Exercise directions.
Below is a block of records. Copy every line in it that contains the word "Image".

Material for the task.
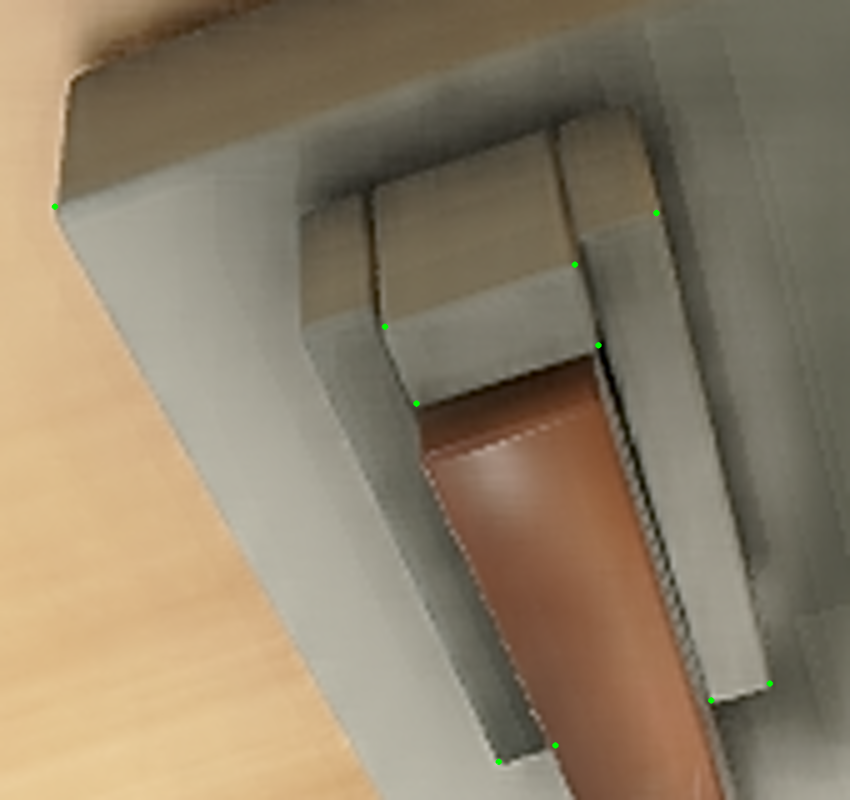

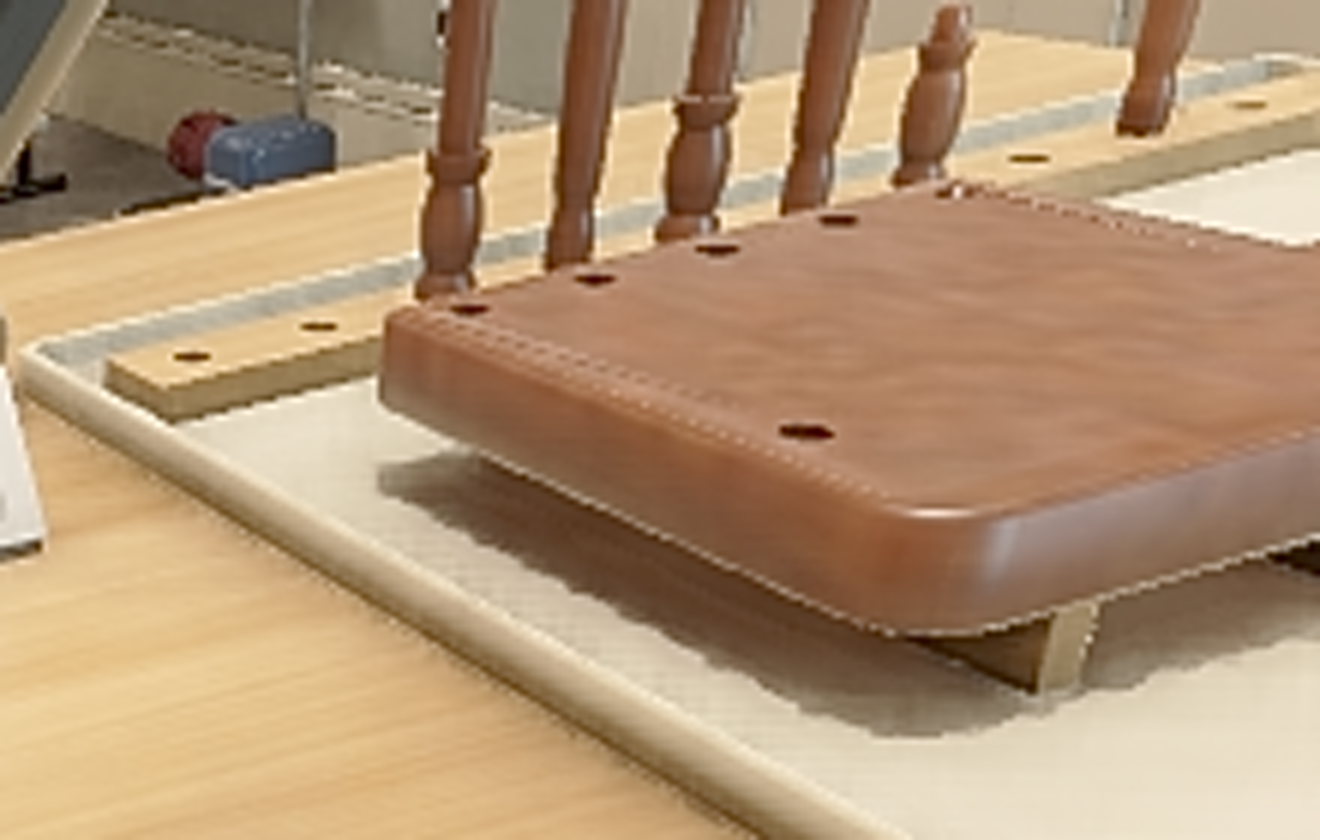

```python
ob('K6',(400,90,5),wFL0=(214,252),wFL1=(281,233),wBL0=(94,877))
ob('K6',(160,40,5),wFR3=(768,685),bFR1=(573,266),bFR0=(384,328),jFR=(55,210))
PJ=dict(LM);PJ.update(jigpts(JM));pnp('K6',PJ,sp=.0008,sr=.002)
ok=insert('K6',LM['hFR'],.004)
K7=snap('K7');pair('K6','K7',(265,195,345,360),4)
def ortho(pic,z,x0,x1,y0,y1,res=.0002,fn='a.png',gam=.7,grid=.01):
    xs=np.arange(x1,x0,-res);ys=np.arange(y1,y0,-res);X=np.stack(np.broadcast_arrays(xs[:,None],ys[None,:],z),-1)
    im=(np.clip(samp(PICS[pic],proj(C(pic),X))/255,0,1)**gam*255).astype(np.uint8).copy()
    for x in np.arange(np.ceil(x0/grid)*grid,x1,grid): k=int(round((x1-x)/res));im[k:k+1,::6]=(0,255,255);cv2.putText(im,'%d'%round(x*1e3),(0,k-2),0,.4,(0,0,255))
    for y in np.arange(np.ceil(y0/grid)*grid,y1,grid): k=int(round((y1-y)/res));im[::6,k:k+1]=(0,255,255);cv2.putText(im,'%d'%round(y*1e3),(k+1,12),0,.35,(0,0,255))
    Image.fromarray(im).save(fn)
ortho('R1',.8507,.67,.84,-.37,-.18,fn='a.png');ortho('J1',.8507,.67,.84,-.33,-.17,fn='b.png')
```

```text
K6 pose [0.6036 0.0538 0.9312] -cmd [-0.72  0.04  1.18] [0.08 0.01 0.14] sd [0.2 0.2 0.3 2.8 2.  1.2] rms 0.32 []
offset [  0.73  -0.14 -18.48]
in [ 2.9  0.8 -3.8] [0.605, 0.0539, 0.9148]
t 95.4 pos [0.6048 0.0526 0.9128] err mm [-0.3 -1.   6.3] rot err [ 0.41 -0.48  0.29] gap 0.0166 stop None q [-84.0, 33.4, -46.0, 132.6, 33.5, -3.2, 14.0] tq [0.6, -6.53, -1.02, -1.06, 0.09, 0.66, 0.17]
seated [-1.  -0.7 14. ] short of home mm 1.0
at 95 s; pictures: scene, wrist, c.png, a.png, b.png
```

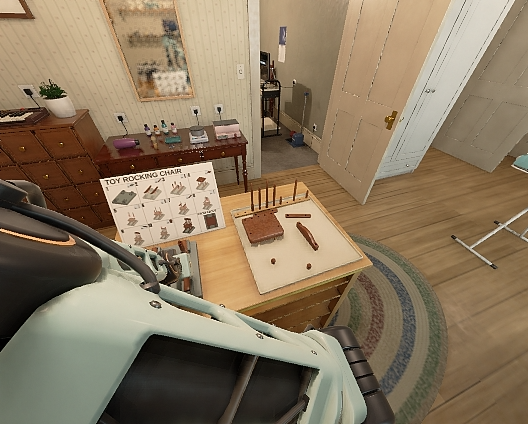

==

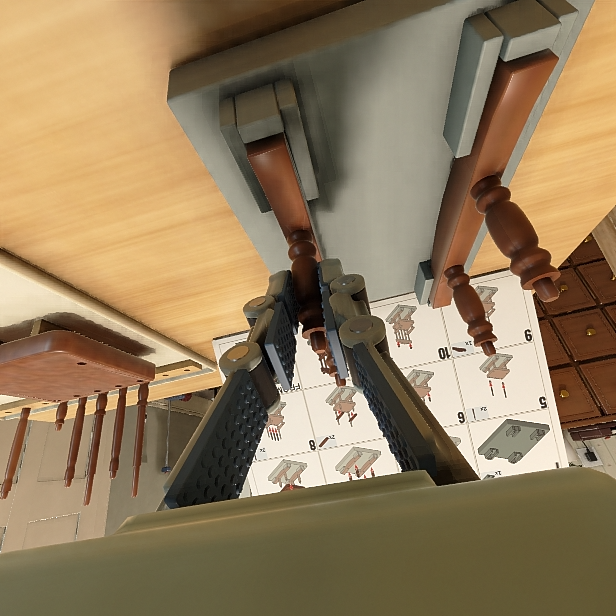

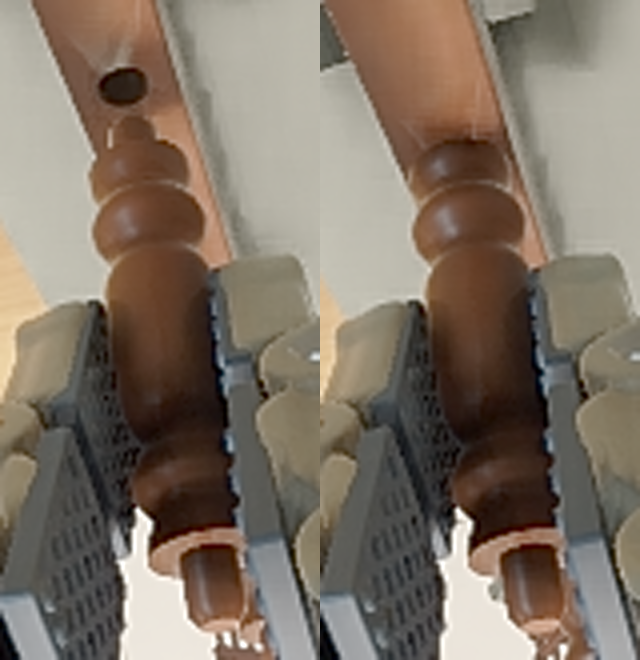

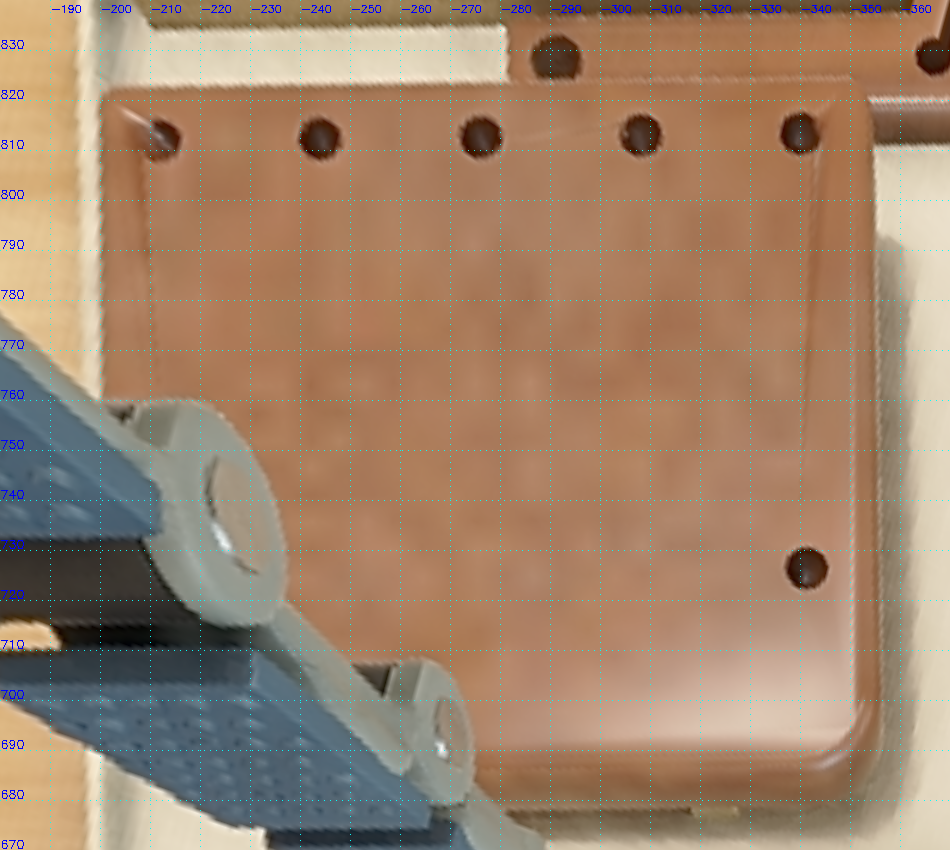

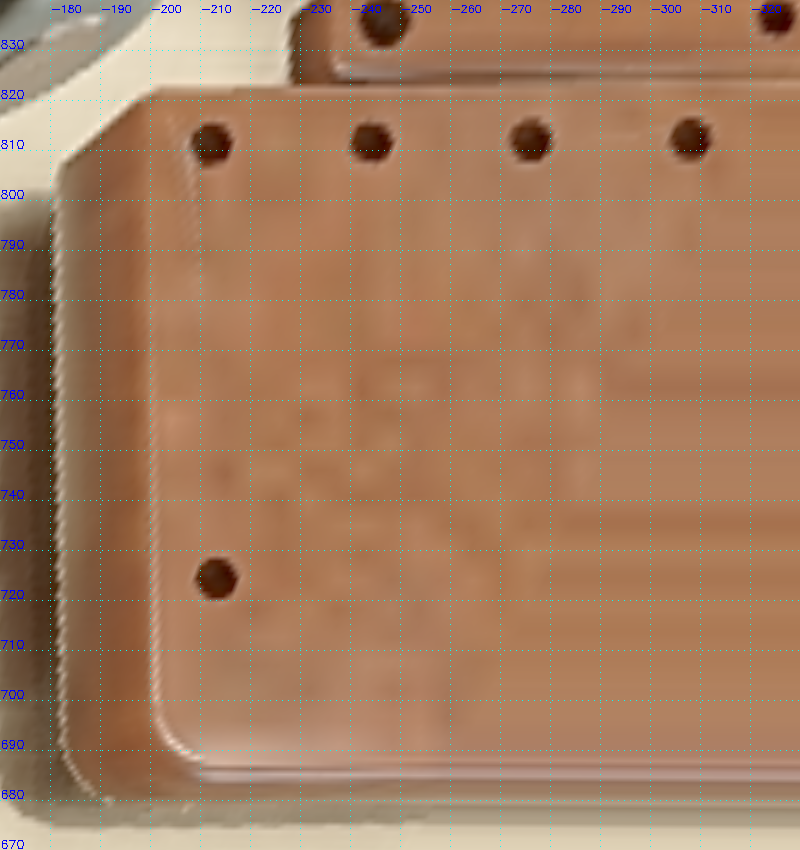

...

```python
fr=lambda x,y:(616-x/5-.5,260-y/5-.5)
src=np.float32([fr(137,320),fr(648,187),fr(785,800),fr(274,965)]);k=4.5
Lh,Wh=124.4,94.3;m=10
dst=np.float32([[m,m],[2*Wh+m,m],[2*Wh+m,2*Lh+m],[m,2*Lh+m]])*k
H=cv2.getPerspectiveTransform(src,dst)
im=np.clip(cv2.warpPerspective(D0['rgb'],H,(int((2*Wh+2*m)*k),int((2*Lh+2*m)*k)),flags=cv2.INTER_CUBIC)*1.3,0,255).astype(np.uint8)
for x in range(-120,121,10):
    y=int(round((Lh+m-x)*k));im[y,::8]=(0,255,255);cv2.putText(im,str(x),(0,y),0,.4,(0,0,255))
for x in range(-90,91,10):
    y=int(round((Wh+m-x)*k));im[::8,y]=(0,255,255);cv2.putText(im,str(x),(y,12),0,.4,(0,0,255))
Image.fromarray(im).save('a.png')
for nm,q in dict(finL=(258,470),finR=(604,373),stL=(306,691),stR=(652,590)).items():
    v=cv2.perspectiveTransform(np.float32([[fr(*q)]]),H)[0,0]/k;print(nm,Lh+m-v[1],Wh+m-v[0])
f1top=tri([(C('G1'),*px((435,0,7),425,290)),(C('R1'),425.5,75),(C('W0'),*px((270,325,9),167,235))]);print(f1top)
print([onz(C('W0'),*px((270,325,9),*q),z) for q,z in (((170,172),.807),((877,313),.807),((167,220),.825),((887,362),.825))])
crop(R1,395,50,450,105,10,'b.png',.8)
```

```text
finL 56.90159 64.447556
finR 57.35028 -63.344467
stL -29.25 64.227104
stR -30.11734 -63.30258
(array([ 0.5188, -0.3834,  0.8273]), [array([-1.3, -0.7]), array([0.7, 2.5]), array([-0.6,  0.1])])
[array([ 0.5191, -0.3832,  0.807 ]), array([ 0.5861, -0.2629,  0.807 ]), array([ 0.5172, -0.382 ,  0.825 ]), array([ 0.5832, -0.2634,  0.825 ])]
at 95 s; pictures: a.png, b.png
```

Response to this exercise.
    Image.fromarray(im).save(fn)
Image.fromarray(im).save('a.png')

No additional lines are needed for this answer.